Background: Aclidinium bromide/formoterol fumarate fixed-dose combination (FDC) twice daily (BID) is approved in Europe for the treatment of COPD. Aim: To evaluate overall and cardiovascular (CV) safety of aclidinium/formoterol FDC vs salmeterol/fluticasone propionate FDC in patients with COPD. Methods: Safety data were analysed from a 24-week, randomised, double-blind, Phase IIIb study of aclidinium/formoterol 400/12 µg BID or salmeterol/fluticasone 50/500 µg BID in patients with COPD (NCT01908140). Adverse events (AEs) were monitored, including cardiac, cerebrovascular and serious AEs (SAEs). Laboratory tests and electrocardiograms (ECG) were recorded. Results: The safety population included 933 patients: mean age 63.4 years; 65.1% male. At baseline 52.8% had hypertensive disorders, 11.8% had diabetes and 21.8% had cardiac disorders.
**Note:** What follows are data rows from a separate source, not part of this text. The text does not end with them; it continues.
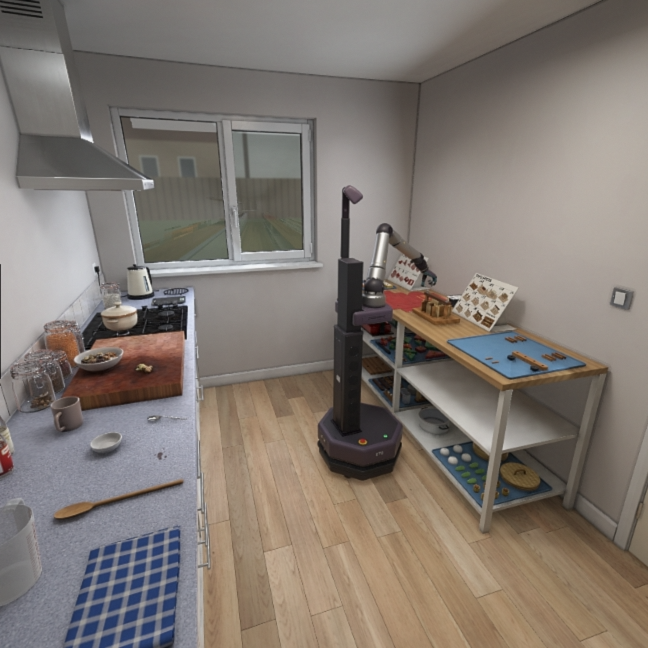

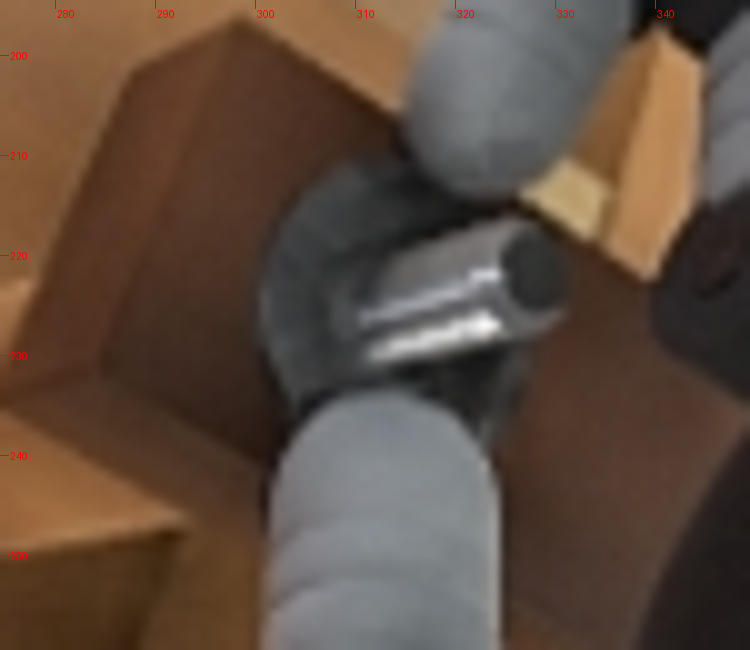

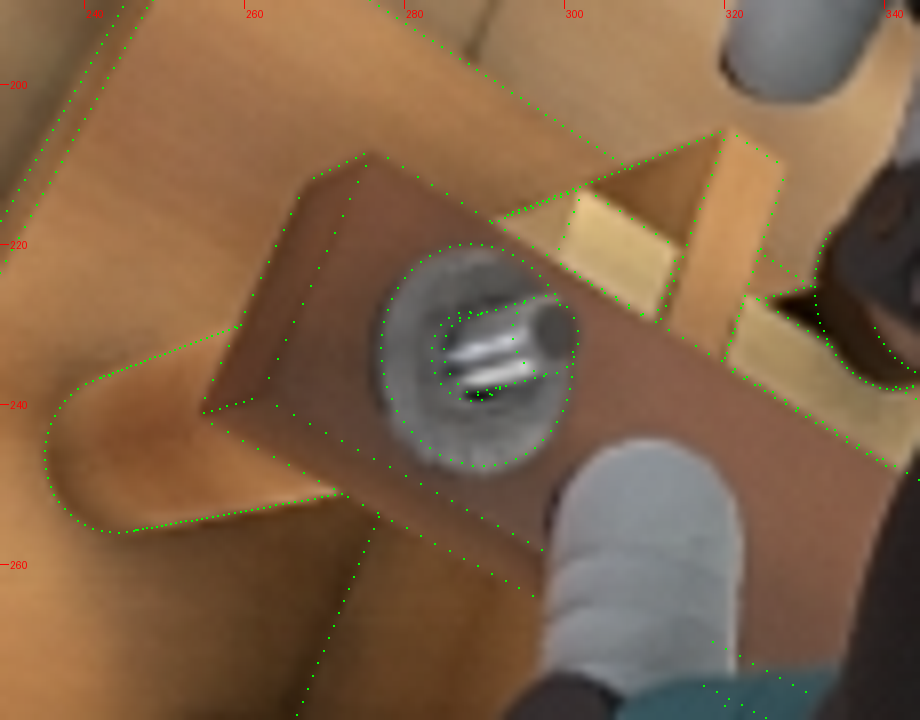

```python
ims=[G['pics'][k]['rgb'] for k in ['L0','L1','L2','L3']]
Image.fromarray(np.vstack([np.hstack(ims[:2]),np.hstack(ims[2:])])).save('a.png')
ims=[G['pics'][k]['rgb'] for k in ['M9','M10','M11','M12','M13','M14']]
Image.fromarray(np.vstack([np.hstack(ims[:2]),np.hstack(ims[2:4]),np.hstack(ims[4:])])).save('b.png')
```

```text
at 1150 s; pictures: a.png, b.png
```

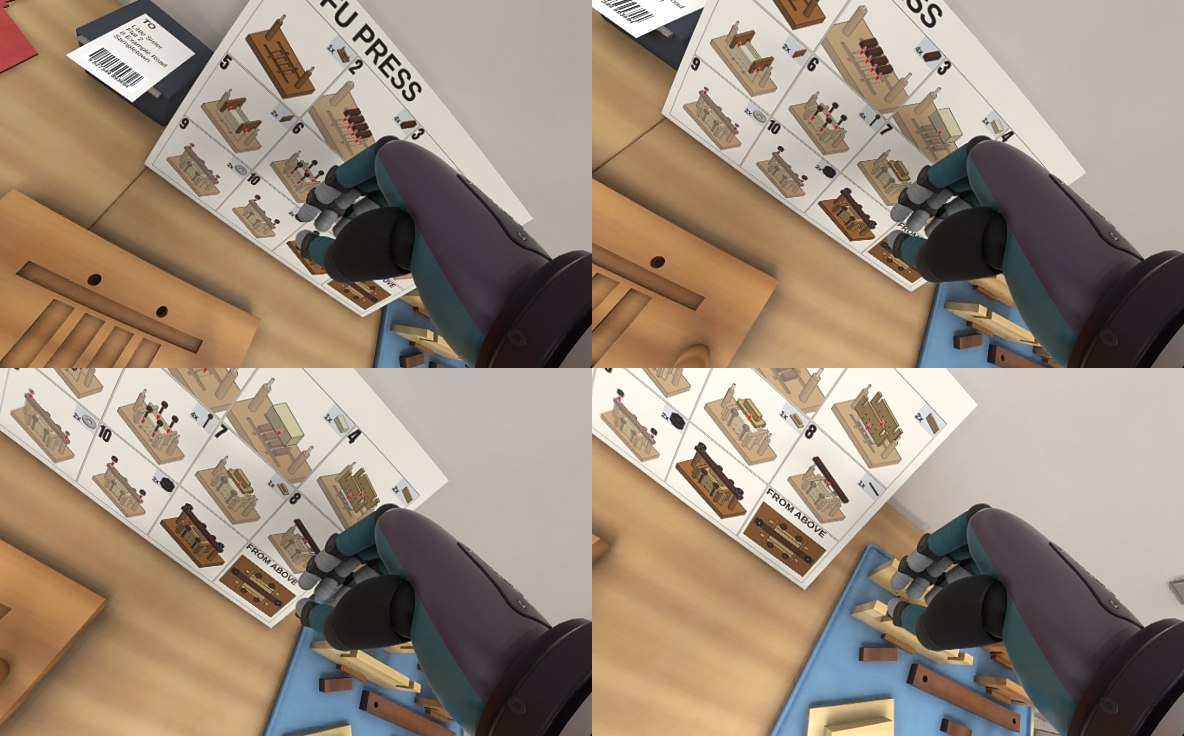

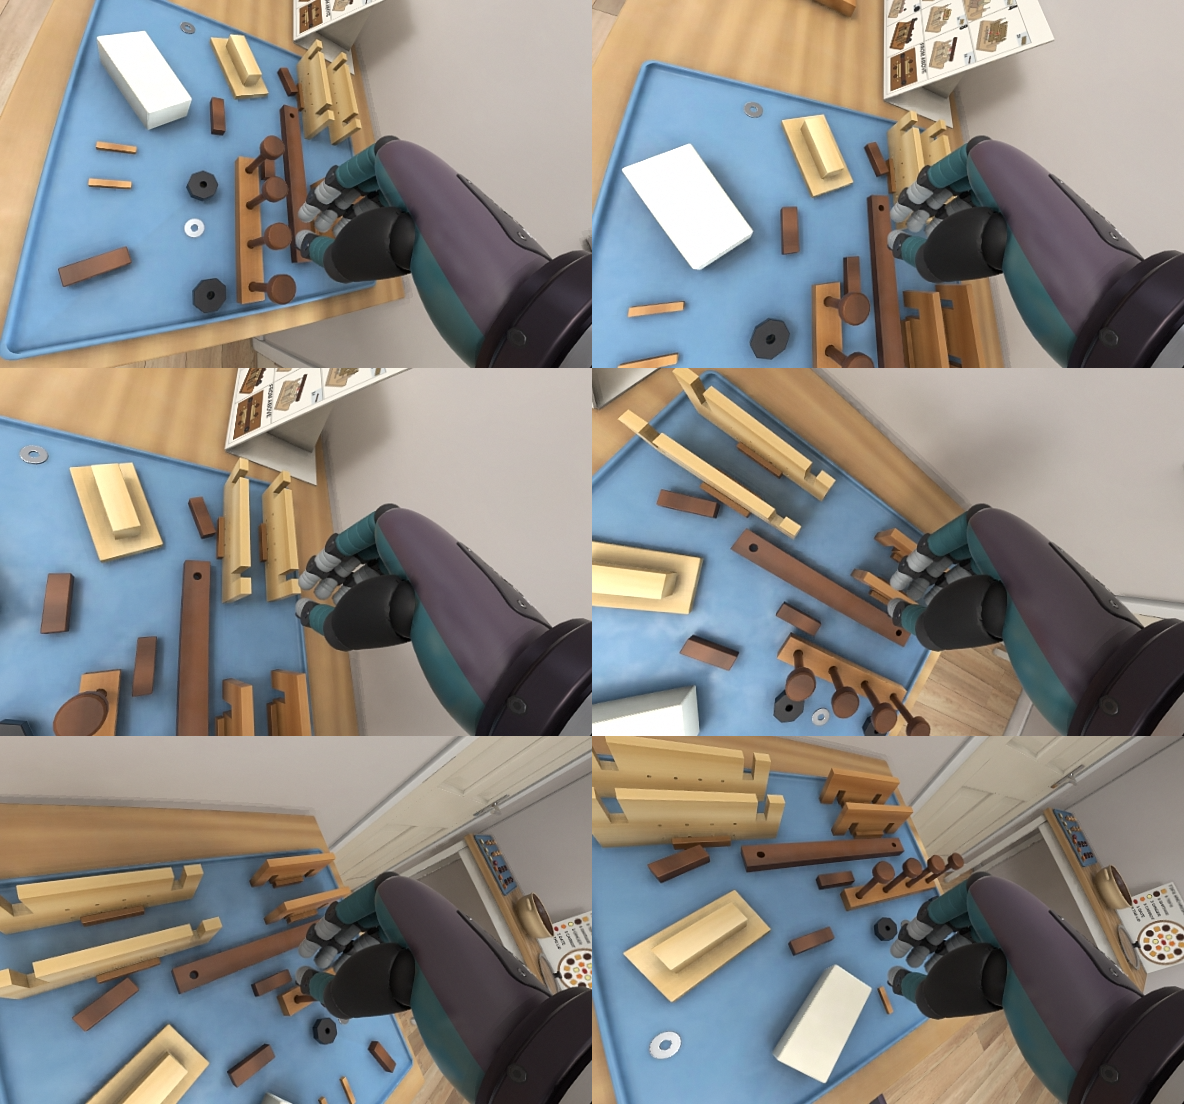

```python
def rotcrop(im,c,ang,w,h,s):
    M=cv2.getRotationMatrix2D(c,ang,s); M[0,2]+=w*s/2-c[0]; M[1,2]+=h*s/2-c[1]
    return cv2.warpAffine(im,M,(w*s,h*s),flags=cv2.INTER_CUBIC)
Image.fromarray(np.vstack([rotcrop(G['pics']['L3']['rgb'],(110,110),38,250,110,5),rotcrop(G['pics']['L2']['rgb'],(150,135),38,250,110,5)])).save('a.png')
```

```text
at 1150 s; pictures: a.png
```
Incidence of AEs and SAEs was similar across groups (Table). Incidence of cardiac and cerebrovascular AEs was low in both groups (Table). AEs related to inhaled corticosteroids (ICS) were more common in patients receiving salmeterol/fluticasone than in the aclidinium/formoterol group (Table). Laboratory and ECG results were similar across groups. Conclusions: Aclidinium/formoterol and salmeterol/fluticasone FDCs were well tolerated in patients with COPD. Incidence of CV AEs was low.